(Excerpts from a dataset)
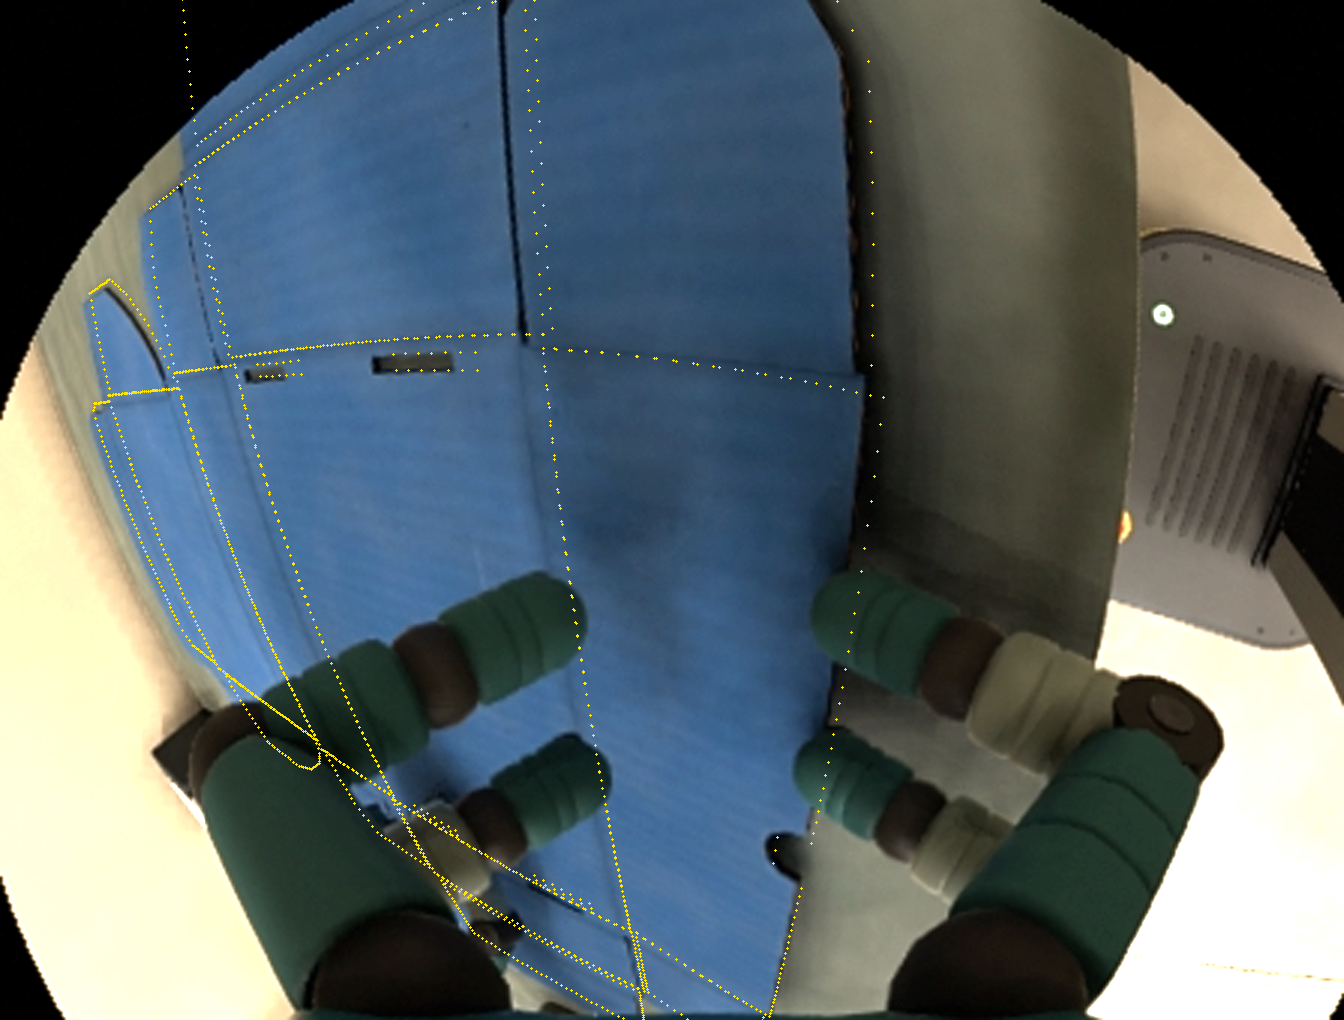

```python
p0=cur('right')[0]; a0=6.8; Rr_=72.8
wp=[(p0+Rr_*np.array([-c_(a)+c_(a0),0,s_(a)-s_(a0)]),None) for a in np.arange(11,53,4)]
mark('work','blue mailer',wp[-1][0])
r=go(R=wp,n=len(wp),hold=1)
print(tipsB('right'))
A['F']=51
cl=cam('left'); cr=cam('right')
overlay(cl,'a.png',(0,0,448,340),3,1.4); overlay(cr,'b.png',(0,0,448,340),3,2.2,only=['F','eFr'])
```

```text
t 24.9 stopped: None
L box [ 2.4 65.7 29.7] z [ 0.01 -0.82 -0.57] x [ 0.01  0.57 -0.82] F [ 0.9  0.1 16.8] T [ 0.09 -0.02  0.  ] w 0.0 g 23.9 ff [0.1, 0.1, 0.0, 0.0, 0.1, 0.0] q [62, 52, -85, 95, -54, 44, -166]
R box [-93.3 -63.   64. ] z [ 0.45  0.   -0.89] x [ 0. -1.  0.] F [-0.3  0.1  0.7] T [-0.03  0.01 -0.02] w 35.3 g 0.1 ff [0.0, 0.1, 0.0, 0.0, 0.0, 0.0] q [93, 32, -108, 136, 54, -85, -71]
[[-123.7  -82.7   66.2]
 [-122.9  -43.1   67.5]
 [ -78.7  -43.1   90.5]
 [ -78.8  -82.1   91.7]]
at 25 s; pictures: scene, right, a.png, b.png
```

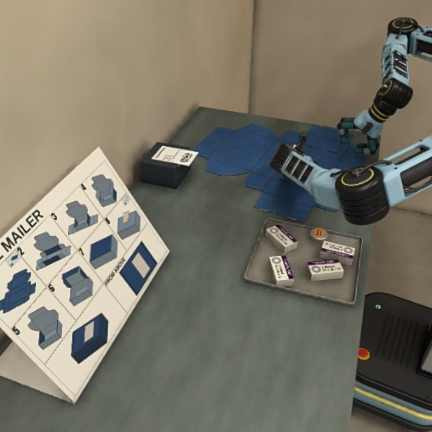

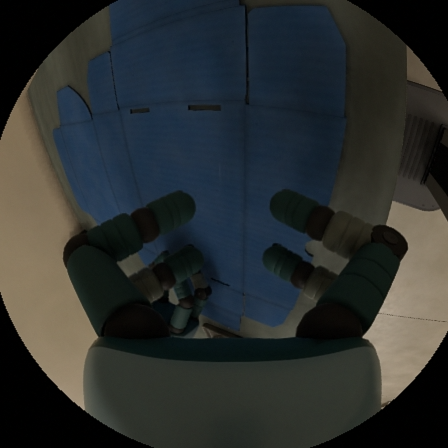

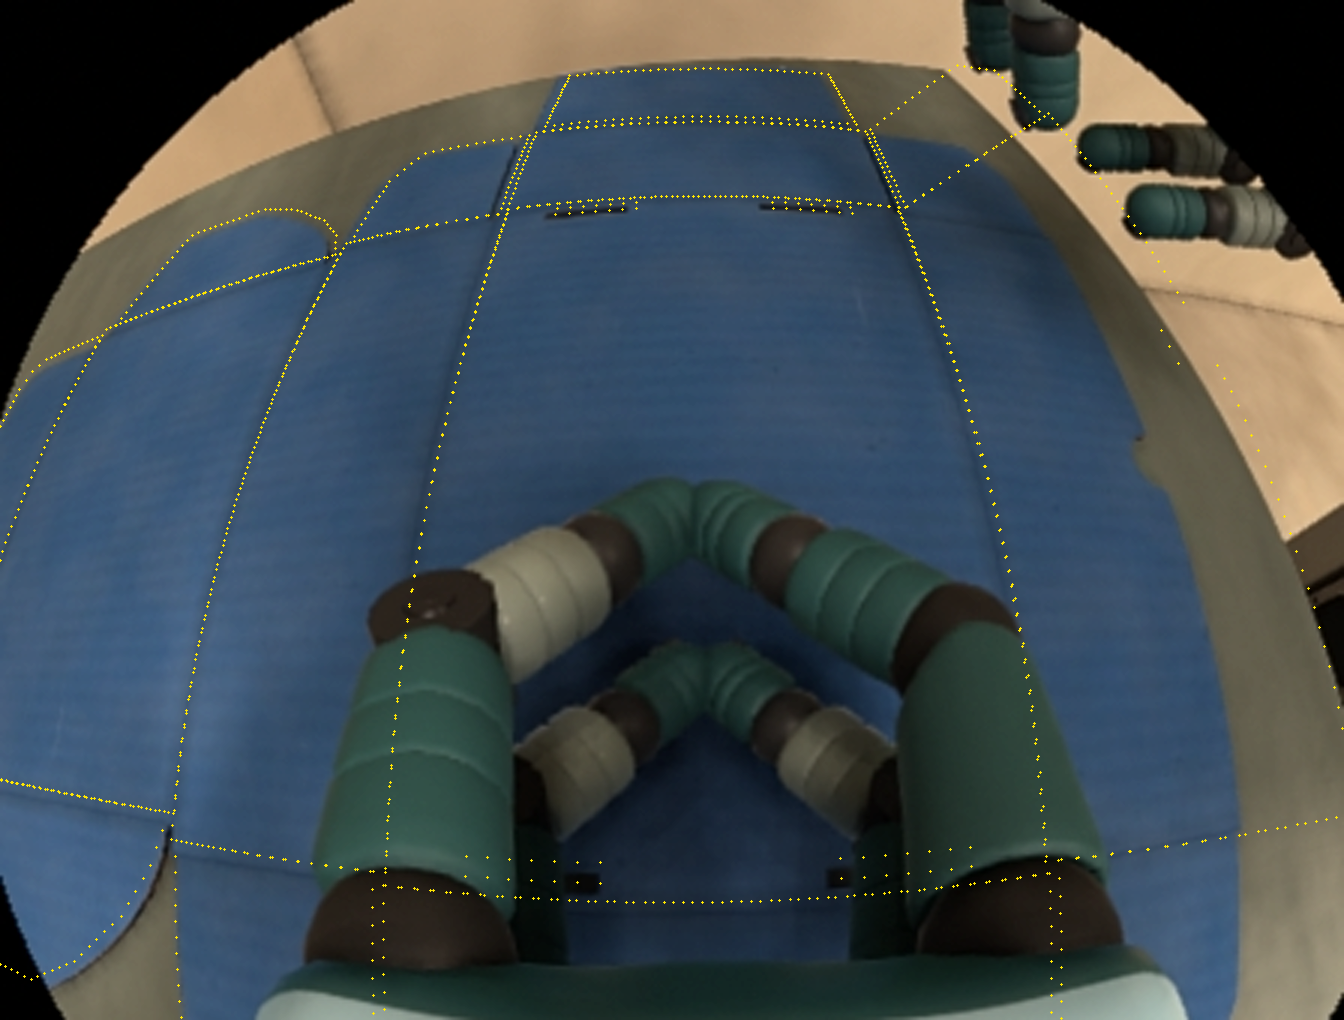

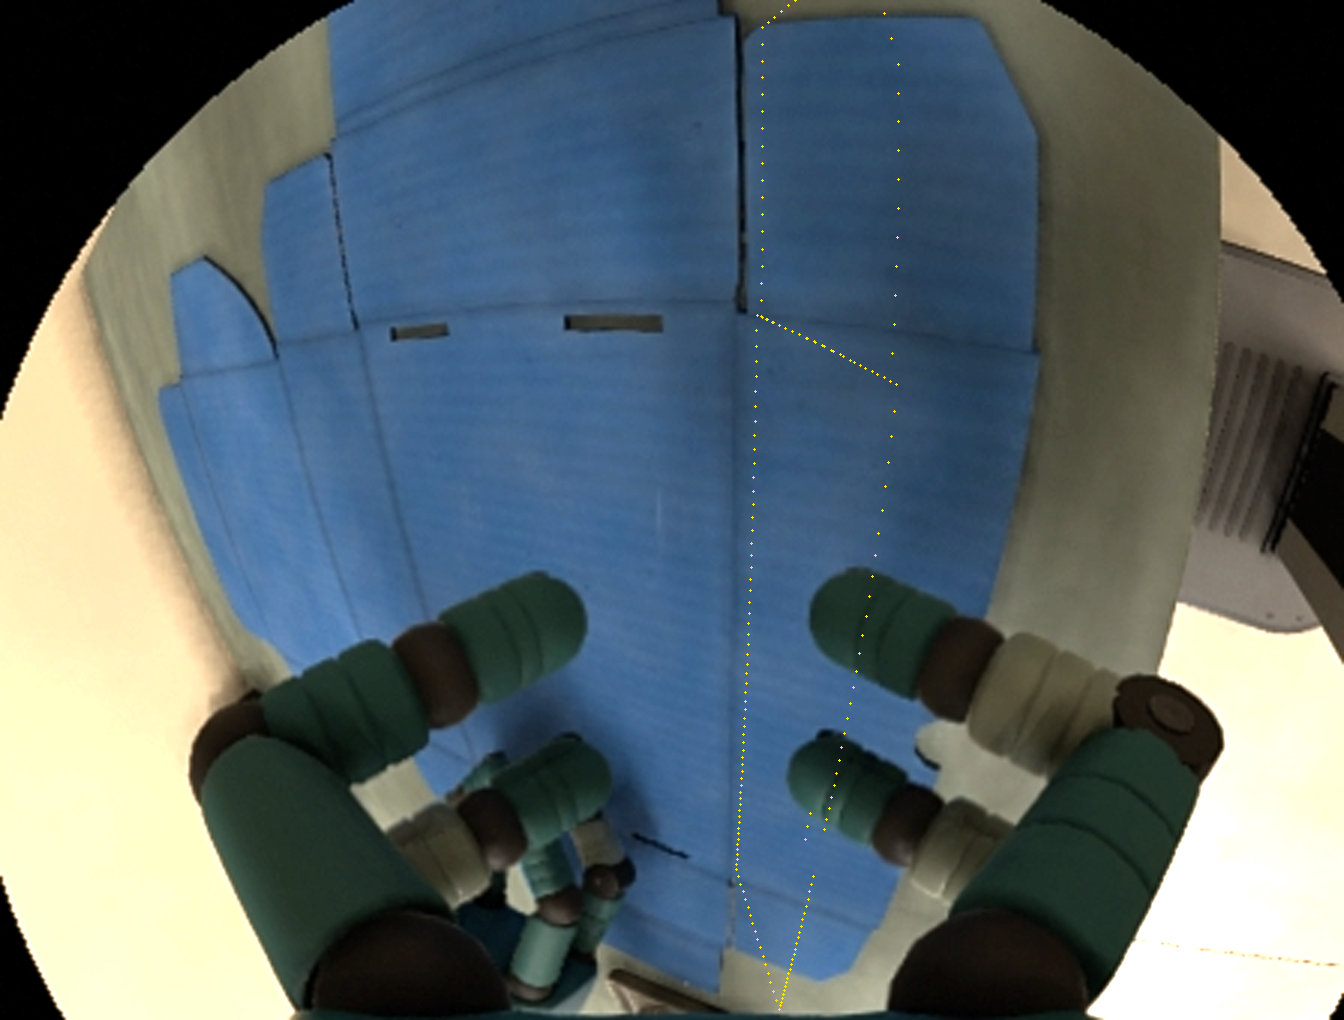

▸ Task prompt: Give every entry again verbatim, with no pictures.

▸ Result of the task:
```python
p0=cur('right')[0]; a0=6.8; Rr_=72.8
wp=[(p0+Rr_*np.array([-c_(a)+c_(a0),0,s_(a)-s_(a0)]),None) for a in np.arange(11,53,4)]
mark('work','blue mailer',wp[-1][0])
r=go(R=wp,n=len(wp),hold=1)
print(tipsB('right'))
A['F']=51
cl=cam('left'); cr=cam('right')
overlay(cl,'a.png',(0,0,448,340),3,1.4); overlay(cr,'b.png',(0,0,448,340),3,2.2,only=['F','eFr'])
```

```text
t 24.9 stopped: None
L box [ 2.4 65.7 29.7] z [ 0.01 -0.82 -0.57] x [ 0.01  0.57 -0.82] F [ 0.9  0.1 16.8] T [ 0.09 -0.02  0.  ] w 0.0 g 23.9 ff [0.1, 0.1, 0.0, 0.0, 0.1, 0.0] q [62, 52, -85, 95, -54, 44, -166]
R box [-93.3 -63.   64. ] z [ 0.45  0.   -0.89] x [ 0. -1.  0.] F [-0.3  0.1  0.7] T [-0.03  0.01 -0.02] w 35.3 g 0.1 ff [0.0, 0.1, 0.0, 0.0, 0.0, 0.0] q [93, 32, -108, 136, 54, -85, -71]
[[-123.7  -82.7   66.2]
 [-122.9  -43.1   67.5]
 [ -78.7  -43.1   90.5]
 [ -78.8  -82.1   91.7]]
at 25 s; pictures: scene, right, a.png, b.png
```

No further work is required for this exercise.